Considering the effects of SARS-CoV-2 infection on COVID-19 meta-interactome gene expression, we extended the screening in SPOKE to drugs capable of reverting the pattern for each top node. Among these we found anti-diabetic drugs (sitagliptin, pioglitazone, rosiglitazone, canaglifozin), statins (atorvastatin, fluvastatin, simvastatin) and an angiotensin-receptor-blocker (valsartan): these results enhance the pathological relation of COVID-19 with cardiovascular diseases and diabetes, with shared pathways that may benefit from the same interventions.

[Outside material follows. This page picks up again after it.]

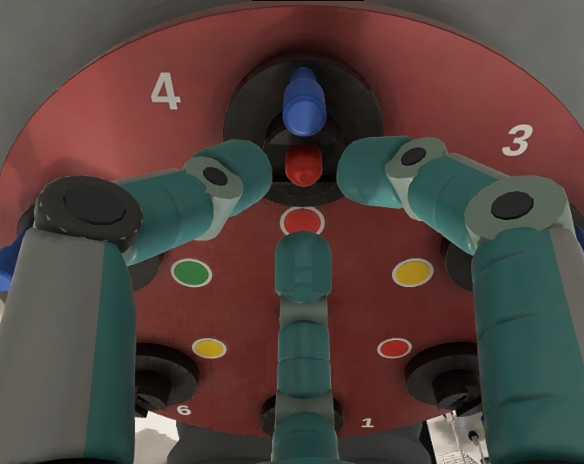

Results also included antiviral agents, such as ribavirin, which is receiving positive results in COVID-19 management³⁵, and nelfinavir, which has been demonstrated to inhibit SARS-CoV-2 infection and replication both in silico and in vitro^36,37; along with these, anti-inflammatory, immunomodulatory and immunosuppressive agents also emerged. Of interest is the presence of progesterone, estradiol, selective estrogen receptor modulators (SERMs: Tamoxifen, Bazedoxifene, Raloxifene) and anti-androgen medications (finasteride, flutamide): these results suggest that the effects of diverse steroidal hormones at the transcriptional level may underlie the sex discrepancy seen in COVID-19 severity.

In conclusion, we found multiple repurposable molecules targeting SARS-CoV-2-host interactions: to organize the results, we implemented a “pleiotropy ranking” of the whole list of compounds, on the basis of the multiplicity of positive effects each drug is expected to have on COVID-19 meta-interactome both at the protein and at the gene expression level (Extended data¹³).

Underlying data

All data underlying the results are available as part of the article and no additional source data are required.

Extended data

Open Science Framework: SARS-CoV-2 meta-interactome suggests disease-specific, autoimmune pathophysiologies and therapeutic targets: extended data. https://doi.org/10.17605/OSF.IO/82T5Q¹³

Data are available under the terms of the Creative Commons Zero "No rights reserved" data waiver (CC0 1.0 Public domain dedication).